Today at work we were asked to talk about our most defining moment. We ran out of time, which meant that everyone was not able to present, including me. But it got me thinking for the remainder of the day. I was grateful for the reprieve because I’m not sure how much I would share. Hours later, it’s still on my mind, probably because I’ve not given it this much thought in a long while.

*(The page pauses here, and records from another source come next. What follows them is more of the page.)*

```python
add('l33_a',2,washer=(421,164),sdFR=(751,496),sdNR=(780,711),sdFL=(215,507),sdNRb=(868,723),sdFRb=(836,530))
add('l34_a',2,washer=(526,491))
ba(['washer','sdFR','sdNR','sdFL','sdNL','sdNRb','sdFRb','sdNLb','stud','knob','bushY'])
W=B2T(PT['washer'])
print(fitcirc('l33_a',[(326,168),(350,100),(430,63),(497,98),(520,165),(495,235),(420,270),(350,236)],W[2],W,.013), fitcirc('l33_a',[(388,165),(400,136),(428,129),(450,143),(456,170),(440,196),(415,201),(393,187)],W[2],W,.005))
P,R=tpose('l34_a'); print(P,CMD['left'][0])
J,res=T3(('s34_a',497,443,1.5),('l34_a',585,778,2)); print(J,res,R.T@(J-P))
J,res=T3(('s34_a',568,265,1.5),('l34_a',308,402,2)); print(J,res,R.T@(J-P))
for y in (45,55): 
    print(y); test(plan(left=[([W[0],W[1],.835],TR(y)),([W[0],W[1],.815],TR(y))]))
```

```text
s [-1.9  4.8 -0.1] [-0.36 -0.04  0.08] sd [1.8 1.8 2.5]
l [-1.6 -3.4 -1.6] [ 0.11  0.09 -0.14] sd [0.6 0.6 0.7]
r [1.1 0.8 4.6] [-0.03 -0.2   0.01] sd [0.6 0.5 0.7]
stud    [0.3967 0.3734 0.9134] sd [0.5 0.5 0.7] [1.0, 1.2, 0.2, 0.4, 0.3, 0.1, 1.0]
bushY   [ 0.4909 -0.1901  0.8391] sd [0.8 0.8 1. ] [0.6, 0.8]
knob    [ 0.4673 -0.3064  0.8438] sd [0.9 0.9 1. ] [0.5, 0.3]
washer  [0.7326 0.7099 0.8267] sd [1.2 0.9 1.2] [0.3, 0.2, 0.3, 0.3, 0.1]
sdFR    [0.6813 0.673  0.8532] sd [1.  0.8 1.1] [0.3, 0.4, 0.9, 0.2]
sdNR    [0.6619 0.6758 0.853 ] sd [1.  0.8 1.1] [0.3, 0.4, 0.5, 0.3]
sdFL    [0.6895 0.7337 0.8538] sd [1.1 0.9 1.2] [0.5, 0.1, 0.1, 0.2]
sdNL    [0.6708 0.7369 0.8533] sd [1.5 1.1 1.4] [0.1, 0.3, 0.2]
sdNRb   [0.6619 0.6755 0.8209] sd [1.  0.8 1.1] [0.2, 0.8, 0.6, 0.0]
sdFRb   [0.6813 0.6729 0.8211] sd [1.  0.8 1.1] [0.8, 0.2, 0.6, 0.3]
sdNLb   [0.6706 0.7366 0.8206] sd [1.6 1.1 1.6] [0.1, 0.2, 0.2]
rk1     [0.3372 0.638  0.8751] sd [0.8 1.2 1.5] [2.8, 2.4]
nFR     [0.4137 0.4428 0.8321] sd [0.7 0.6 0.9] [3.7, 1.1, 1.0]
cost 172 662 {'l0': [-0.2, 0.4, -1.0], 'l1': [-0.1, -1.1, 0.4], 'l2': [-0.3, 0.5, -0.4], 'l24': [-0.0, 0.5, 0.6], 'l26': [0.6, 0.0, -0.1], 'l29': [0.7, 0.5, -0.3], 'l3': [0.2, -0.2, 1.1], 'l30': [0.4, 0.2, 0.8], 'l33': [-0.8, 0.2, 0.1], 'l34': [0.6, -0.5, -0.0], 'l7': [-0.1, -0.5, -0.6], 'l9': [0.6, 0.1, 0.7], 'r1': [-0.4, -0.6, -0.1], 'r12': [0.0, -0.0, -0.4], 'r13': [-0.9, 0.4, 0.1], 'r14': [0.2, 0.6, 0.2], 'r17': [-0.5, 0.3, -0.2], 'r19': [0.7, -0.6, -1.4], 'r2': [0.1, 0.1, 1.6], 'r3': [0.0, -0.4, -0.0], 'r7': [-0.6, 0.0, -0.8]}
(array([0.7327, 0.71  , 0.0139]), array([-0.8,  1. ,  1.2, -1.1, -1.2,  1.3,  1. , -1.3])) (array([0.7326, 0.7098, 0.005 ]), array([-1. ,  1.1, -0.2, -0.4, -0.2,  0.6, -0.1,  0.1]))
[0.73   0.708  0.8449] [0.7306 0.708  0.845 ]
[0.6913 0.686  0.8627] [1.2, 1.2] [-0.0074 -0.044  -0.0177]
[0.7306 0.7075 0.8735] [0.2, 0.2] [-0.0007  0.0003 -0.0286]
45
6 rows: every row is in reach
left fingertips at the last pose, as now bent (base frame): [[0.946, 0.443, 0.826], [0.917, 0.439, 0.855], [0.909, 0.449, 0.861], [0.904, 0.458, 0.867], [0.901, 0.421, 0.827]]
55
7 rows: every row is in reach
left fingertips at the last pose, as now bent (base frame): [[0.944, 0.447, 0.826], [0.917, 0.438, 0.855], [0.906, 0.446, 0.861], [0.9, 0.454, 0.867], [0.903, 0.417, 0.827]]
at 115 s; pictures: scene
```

My first defining moment was the loss of my father in my life. And it was a long goodbye with him in and out of my life for at least a couple of years before he was out of my life for good. His entanglements with alcohol and crime made a few unwelcome appearances in my childhood before it was exit stage left for decades. However, in his absence he lived very vividly in my imagination and dreams. I dreamed of him coming back and rescuing me from my life with my mother and stepfather. I dreamed of him taking me to the library again, and going fishing together. I would day dream that he would suddenly show up at my high school graduation. All of this dreaming and imagining kept me from seeing the actual situation with my father-that he was not this person anymore. I unconsciously built walls in my awareness to not fully know how bad it was with my father. He had been the only safe parent for me, and then, even he became unsafe. I could not know this for decades. I think my heart could not handle it until I had my own sense of safety, and that would not come for decades.
When I was still living at home, some of my aunts and uncles would talk about my father occasionally, usually by mention of his latest stint in jail. I would immediately leave these conversations. I did not want to know anything about my father that had to do with any criminality. At the time, I could not have articulated why this was. Now I am aware that I did not have the wherewithal to know back then.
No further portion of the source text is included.